Mobilização popular barrou a votação do projeto, mas ele segue vivo no Congresso, em GT que irá discuti-lo. Correlação de forças tende a beneficiar a bancada evangélica. Em paralelo, outras três tentativas de retrocesso de direitos das mulheres são apresentadas
Nas últimas semanas, a plataforma digital Criança Não é Mãe foi reativada para chamar atenção do Ministério Público e defender o direito de uma menina de 13 anos de Goiás. Após ser estuprada, ela procurou o serviço de aborto legal, mas foi inicialmente impedida de acessar seu direito pela justiça, com apoio da igreja e do próprio pai, que também é amigo do estuprador. O caso é o mais significativo depois da aprovação da urgência do chamado PL do Estupro (Projeto de Lei 1904/2024) na Câmara Federal. O projeto ganhou a opinião pública por propor a equiparação do aborto acima de 22 semanas ao crime de homicídio. Crianças e adolescentes são as principais vítimas dessa proposta, uma vez que normalmente descobrem a gravidez após esse período gestacional. As dificuldades encontradas pela menina de Goiás foram denunciadas por movimentos de mulheres e feministas, que saíram em defesa do direito dessa criança, seguindo a mobilização que conseguiu enfraquecer o PL do Estupro. Felizmente, no último dia 25 de julho, o Supremo Tribunal de Justiça autorizou o procedimento. Esse é o contexto no qual o segundo semestre parlamentar se inicia. O que esperar em termos da negociação dos nossos direitos diante das eleições municipais e das presidências na Câmara e no Senado?
Memória que não deve ser jamais esquecida
A ideia de criminalizar uma menina vítima de estupro que optasse por um aborto legal, que foi a base do PL 1904/24, despertou repulsa na população, em jornalistas, profissionais da saúde, da segurança pública e assistência social, religiosas/os, militantes na defesa dos direitos das crianças e adolescentes, entre outros. Os movimentos e organizações feministas tiveram papel primordial para evitar a violação de direitos e o retrocesso na legislação ao denunciar e promover articulações de forma capilarizada nos territórios e em diferentes segmentos da sociedade. Diante do constrangimento gerado a partir da mobilização nas redes e das ruas, o presidente da Câmara dos Deputados, Arthur Lira (PP/AL), um dos principais alvos da revolta, anunciou em coletiva de imprensa junto ao colégio de líderes, no último dia 18 de junho, que criará uma comissão representativa para discutir sobre o projeto. E a quem interessa um grupo de trabalho para discutir um projeto que não tem salvação?

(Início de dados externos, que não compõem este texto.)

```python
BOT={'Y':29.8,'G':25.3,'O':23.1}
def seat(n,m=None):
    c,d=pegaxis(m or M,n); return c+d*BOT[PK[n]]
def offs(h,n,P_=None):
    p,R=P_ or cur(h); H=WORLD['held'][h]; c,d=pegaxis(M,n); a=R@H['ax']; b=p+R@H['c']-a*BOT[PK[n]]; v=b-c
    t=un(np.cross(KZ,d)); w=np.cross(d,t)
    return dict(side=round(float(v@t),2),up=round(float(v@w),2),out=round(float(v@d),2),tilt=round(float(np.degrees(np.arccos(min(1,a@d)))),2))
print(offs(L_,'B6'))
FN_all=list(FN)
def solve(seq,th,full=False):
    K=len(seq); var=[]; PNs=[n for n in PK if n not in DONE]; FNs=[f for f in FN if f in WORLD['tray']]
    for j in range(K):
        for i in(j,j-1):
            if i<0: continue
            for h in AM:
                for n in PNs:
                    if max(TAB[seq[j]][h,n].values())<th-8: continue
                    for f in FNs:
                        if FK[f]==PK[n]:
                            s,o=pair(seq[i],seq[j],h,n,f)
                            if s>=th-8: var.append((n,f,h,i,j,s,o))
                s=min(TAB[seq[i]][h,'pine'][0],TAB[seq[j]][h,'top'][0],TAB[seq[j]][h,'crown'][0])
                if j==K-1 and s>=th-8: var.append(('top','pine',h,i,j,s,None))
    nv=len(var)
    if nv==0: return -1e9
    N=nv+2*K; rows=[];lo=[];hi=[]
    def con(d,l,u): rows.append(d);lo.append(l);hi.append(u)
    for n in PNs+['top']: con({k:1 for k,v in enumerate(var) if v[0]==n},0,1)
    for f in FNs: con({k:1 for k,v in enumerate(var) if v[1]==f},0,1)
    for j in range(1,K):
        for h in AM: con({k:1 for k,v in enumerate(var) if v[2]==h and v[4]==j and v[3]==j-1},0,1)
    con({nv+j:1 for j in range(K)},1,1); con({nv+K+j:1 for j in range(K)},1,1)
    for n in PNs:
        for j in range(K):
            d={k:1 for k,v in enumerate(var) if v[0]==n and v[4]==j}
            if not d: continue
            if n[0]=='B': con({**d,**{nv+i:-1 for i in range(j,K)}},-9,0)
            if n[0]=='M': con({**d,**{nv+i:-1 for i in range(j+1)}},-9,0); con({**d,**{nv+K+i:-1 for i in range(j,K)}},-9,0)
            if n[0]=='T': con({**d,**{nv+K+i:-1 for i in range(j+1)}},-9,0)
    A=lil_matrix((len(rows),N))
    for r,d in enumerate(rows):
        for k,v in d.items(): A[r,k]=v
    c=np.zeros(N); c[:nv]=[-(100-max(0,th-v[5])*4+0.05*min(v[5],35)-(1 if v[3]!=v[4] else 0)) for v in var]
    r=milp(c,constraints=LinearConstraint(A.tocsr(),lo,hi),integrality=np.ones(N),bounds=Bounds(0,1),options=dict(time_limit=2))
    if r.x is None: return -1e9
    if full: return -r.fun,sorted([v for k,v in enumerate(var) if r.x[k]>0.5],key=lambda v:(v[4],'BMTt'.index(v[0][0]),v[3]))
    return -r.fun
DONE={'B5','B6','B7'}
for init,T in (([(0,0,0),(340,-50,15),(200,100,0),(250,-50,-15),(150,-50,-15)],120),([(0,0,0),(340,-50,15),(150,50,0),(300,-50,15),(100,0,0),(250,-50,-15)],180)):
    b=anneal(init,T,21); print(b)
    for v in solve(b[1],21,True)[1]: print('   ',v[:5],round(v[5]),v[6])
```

Podemos dizer que esse anúncio faz parte da prestação de contas de Lira à bancada evangélica em seu final de mandato como presidente da Casa.
O fato de o projeto ter ido direto a Plenário, em menos de um mês após sua apresentação, sem ter passado por nenhuma comissão para que fosse debatido, com base na sua infundada justificativa de urgência, foi alvo de críticas que denunciaram a ameaça democrática dentro dos trâmites do legislativo. Isso sem falar do fato de o presidente da Câmara não ter anunciado nem ter colocado no painel a votação do requerimento de urgência no dia de sua aprovação. Portanto, a necessidade de debate sobre o projeto a partir do marco democrático passou a ser a narrativa que Lira, sentindo-se pressionado, trouxe para sinalizar um suposto freio ao avanço do projeto neste primeiro semestre. No entanto, a comissão anunciada não tira a ameaça ao direito das mulheres, das meninas e das pessoas que gestam, já que o projeto pode ser votado a qualquer momento em Plenário, tendo em vista que a urgência foi aprovada.